@what pt. does y=e^(32x) have max curvature?

[nobelsmoke]

Here is the question:

At what point does the curve y=e^(32x) have maximum curvature?


I have tried this method: http://www.math.washington.edu/~conroy/m126-general/exams/mt2SolMath126Win2006.pdf

Problem 4. Adapting for 32x rather than x

it seems to get a bit lengthier with 32x than with x

i got ( -log(2048)/64, 1/32sqrt(2) )

but this was incorrect .

It seems finding the critical number takes some manipulations.

 

[HallsofIvy]

Okay, the formula you quote is
$$\kappa(x)= \frac{|f''(x)|}{1+ (f'(x))^2)^{3/2}}$$

You have $f(x)= e^{32x}$ so that $f'(x)= 32e^{32x}$ and $f''= 1024e^{32x}$ so
$$\kappa(x)= \frac{32e^{32x}}{(1+ 1048576e^{32x})^{3/2}}$$.

To find a maximum (or minimum) for that function, differentiate and set the derivative to 0:
$$\frac{1024e^{32x}(1+ 1048576e^{32x})^{3/2}- 50331648e^{32x}(1+ 1048576e^{32x}(33554432e^{32x})}{(1+ 1048576e^{32x})^3}= 0$$

A fraction is 0 if and only if the numerator is equal to 0 so set the numerator equal to 0 and solve.

 

[nobelsmoke]

Firstly, HallsofIvy Thank you for responding.

The formula for k(x) you have written is different than the one I quoted. In mine, 1 is inside the parenthesis in the denominator, also raised to the power of (3/2).

Anyway, we know that abs(f''(x)) belongs in the numerator.
And,

abs(f''(x)) = 1024e^(32x)

So, how do we end up with simply 32e^(32x) in the numerator for k(x) ?

 

[HallsofIvy]

Oh, bother!
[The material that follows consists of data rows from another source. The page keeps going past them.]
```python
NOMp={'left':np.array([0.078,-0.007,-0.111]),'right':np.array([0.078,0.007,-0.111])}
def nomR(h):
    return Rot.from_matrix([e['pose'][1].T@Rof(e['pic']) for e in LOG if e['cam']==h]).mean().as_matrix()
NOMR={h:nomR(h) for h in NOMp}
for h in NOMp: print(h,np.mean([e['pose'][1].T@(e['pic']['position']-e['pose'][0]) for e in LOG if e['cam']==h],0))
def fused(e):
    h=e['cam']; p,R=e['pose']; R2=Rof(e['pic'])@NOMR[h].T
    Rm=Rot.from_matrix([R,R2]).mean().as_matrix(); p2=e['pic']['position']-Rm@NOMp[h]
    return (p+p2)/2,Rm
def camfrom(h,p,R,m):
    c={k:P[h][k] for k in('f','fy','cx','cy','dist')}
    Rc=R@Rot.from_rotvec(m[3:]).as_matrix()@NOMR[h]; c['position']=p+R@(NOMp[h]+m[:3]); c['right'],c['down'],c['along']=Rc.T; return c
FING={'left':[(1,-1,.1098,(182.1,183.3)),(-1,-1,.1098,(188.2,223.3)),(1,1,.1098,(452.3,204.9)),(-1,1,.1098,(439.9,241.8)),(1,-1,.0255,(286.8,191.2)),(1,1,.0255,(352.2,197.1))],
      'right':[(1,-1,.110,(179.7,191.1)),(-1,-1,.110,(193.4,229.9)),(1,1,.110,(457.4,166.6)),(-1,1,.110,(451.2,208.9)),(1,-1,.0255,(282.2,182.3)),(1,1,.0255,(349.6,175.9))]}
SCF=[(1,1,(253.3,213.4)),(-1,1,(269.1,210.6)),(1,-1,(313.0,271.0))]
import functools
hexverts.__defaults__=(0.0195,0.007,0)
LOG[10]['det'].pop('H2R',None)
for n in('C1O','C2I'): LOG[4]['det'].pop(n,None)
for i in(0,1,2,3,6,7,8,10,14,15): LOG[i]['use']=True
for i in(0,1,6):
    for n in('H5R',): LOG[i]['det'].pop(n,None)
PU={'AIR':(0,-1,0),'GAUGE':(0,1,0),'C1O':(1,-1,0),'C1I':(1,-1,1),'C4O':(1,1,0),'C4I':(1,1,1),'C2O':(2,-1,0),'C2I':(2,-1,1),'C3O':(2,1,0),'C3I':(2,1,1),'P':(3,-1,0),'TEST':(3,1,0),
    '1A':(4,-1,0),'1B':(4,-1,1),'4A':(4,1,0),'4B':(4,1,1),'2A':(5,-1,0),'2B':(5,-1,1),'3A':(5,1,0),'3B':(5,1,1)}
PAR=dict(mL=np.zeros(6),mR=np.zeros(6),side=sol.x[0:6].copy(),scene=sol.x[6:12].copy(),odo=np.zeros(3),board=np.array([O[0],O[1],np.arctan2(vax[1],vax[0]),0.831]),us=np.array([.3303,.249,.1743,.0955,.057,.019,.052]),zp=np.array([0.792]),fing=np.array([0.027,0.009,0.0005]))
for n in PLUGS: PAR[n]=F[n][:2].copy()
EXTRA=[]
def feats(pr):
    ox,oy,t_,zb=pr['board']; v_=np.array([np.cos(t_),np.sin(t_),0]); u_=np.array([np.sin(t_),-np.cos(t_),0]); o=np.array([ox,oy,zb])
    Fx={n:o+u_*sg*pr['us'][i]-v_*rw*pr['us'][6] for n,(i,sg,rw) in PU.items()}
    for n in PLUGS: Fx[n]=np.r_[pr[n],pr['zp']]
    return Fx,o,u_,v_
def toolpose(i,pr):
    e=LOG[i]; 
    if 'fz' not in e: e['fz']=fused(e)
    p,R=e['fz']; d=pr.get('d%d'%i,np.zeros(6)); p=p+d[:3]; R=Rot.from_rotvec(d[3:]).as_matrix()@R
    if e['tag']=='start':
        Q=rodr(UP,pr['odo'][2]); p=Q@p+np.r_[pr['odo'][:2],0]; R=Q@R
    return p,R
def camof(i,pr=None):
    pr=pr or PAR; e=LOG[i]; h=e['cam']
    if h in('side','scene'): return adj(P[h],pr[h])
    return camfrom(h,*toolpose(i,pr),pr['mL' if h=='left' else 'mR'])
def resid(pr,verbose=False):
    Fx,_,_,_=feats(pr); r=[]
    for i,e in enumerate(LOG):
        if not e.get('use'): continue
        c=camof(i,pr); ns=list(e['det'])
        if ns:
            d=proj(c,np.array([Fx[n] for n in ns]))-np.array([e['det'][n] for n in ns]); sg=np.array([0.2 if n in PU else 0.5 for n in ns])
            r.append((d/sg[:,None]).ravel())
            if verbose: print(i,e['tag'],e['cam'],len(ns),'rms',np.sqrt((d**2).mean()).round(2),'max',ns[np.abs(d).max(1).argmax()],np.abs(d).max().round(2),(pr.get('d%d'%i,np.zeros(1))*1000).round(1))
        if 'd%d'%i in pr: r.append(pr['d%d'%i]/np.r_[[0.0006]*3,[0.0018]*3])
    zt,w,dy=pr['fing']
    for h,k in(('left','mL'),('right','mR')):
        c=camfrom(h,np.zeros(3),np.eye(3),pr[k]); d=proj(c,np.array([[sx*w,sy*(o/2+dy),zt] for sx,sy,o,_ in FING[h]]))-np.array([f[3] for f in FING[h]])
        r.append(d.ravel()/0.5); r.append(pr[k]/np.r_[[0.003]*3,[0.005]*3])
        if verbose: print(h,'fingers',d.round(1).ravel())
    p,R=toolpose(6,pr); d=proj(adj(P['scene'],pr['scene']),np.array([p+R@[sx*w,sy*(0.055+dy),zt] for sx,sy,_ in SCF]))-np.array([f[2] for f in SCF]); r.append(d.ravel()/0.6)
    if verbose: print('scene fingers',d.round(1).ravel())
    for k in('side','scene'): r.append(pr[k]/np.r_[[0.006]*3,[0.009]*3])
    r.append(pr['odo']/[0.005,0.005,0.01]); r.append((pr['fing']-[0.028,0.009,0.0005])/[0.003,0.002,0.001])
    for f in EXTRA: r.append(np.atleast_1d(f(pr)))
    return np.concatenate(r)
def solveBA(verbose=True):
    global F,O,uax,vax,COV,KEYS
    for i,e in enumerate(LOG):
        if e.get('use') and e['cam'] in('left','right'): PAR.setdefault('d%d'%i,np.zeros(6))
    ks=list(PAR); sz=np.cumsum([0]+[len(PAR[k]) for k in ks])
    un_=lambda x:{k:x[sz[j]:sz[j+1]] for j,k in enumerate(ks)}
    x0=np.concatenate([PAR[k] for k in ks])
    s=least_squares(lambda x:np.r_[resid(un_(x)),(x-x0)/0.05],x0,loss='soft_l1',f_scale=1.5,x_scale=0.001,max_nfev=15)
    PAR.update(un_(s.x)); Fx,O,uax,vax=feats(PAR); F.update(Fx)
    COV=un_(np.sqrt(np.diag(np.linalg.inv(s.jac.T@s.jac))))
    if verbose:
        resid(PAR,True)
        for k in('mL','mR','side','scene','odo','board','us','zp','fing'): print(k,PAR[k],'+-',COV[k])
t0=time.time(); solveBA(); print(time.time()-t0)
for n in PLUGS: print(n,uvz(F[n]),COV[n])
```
Yes, you are right- I did reverse f' and f''. $f'(x)= 32e^{32x}$ and $f''= 1024e^{32x}$ so
$$\kappa= \frac{1024e^{32x}}{(1+ 1024e^{64x})^{3/2}}$$

 

[nobelsmoke]

What point did you come to?
Here is a link to my two incorrect attempts:
http://i.imgur.com/DDKEO.png

 

[Redbelly98]

What point did you come to?
Here is a link to my two incorrect attempts:
http://i.imgur.com/DDKEO.png

Can you show your actual work? Our forum policy is not to provide students with answers. But if you show your work, we can probably spot where the error is.

 

[Redbelly98]

Wait, never mind. I find that I agree with your 2nd answer given in Post #5. So the grading program may expect you to write it in a different (but equivalent) form.

 

[nobelsmoke]

Thank you for responding RedBelly98
Here's my work:

f'(x) = 32e^(32x)
f''(x) = 1024e^(32x)

k(x) = (1024e^(32x)) / [1+1024e^(64x)]^3/2

k'(x) =
(32768e^(32x) / (1024e^(64x)+1)^(3/2) - (100663296e^(96x)) / (1+1024e^(64x))^(5/2)

when k'(x) = 0 , x = - log(2048)/64

y = e^(32x)
y = e^ (-32log(2048)/64 )
y = e^ (-log(2048)/2)
y = 1 / (32sqrt(2))

The point is at ( -log(2048)/64, 1/32sqrt(2) ).

Somewhere I went wrong.

 

[nobelsmoke]

Wait, never mind. I find that I agree with your 2nd answer given in Post #5. So the grading program may expect you to write it in a different (but equivalent) form.

Ok, thank you. I will keep that in mind.

 

[Redbelly98]

Perhaps if you expressed 2048 as (an integer)^{(another integer)}, then you could simplify the expression -log(2048)/64 and get it in a form that would be accepted.

 

[nobelsmoke]

Great Idea,
I'll post here after I submit my final attempt.

 

[Redbelly98]

Another thought: are you sure the grading system interprets "log" to mean the natural log, and not the base-10 log?